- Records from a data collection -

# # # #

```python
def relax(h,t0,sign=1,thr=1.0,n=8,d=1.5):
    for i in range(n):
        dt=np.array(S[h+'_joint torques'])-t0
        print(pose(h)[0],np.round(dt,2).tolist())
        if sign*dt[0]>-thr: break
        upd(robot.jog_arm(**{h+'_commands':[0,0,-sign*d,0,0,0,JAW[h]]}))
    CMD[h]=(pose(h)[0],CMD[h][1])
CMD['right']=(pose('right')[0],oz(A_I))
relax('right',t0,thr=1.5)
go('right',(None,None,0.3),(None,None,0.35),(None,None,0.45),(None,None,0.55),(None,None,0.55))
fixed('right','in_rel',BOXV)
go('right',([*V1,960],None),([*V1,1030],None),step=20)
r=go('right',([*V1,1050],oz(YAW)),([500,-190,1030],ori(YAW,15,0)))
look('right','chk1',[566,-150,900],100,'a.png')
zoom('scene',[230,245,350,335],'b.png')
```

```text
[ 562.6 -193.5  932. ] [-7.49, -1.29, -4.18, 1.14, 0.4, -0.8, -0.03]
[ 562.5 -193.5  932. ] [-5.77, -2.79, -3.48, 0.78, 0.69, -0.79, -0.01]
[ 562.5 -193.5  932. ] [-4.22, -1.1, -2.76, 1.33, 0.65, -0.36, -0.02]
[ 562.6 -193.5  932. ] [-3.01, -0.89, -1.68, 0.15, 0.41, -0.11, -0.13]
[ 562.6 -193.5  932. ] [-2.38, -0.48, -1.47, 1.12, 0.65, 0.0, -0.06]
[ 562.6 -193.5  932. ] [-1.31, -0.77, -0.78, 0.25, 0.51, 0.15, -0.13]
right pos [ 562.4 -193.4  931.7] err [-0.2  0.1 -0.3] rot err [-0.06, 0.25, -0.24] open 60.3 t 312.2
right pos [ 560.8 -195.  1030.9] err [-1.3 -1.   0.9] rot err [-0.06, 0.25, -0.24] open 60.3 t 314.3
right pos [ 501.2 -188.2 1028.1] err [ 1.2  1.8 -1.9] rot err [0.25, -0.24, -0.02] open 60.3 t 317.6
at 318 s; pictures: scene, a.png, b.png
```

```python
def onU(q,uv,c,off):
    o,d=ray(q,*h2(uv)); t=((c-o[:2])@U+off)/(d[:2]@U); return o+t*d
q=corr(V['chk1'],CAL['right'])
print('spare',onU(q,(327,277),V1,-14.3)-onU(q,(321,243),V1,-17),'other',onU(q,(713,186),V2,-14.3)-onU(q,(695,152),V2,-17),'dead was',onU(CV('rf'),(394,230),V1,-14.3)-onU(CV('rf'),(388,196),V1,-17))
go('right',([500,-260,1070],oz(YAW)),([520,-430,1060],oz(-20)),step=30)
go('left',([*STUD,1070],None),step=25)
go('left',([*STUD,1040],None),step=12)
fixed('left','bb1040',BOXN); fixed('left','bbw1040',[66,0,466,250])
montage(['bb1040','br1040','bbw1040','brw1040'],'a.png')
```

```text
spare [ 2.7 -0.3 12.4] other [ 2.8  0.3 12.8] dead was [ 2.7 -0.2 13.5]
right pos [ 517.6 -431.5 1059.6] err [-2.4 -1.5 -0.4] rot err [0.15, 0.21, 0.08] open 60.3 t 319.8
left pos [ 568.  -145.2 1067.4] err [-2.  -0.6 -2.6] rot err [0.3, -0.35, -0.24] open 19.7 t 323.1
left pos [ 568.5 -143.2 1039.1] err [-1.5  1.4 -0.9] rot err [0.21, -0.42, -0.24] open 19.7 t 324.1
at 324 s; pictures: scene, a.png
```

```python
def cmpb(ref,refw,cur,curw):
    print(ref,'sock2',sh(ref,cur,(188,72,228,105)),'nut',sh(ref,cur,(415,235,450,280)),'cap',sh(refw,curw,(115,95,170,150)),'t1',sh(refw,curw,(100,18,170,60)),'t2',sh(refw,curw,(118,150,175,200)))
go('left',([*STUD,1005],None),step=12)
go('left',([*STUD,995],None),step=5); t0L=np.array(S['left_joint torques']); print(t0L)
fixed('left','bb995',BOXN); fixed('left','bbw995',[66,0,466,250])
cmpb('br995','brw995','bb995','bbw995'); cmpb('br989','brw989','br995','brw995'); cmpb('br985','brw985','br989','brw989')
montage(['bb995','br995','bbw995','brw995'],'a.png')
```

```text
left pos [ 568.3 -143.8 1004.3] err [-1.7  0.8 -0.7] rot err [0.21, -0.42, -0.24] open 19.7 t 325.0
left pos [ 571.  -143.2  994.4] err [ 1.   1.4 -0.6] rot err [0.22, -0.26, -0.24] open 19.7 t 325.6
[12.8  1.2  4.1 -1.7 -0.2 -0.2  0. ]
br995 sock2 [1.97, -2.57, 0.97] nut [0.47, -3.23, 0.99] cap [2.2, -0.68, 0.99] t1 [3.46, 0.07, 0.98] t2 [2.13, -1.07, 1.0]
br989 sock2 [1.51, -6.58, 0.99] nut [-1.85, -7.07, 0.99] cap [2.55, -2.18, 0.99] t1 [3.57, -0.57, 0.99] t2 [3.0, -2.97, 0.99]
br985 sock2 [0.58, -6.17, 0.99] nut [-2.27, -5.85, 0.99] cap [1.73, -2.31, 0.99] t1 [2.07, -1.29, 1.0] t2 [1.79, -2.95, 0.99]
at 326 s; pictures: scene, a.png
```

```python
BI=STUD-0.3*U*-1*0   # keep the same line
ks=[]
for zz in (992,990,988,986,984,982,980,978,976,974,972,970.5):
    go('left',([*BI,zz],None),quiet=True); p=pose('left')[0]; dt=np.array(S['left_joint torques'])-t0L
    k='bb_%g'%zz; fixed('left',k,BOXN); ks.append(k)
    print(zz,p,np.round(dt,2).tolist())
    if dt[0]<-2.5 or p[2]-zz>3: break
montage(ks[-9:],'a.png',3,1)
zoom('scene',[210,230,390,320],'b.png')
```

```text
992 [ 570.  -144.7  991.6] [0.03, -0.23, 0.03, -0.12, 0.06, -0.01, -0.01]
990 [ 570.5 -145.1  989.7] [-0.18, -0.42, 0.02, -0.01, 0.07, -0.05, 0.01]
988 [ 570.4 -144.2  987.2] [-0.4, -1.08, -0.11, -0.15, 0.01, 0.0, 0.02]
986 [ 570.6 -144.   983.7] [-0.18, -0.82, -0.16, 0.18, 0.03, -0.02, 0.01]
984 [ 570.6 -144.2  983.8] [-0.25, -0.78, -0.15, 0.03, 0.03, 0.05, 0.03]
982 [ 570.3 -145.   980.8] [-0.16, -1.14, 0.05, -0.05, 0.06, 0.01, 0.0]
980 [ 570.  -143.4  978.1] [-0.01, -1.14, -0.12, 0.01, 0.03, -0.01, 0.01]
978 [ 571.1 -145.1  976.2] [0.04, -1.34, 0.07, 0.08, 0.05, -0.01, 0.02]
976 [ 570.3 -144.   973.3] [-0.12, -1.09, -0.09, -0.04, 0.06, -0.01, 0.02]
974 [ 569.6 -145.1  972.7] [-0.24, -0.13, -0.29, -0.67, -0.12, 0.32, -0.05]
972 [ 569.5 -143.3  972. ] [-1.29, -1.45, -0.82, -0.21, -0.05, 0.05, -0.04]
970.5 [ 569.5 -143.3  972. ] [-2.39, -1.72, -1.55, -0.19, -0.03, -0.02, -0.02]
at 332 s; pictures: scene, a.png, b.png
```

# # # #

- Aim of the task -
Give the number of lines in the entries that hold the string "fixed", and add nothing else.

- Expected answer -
4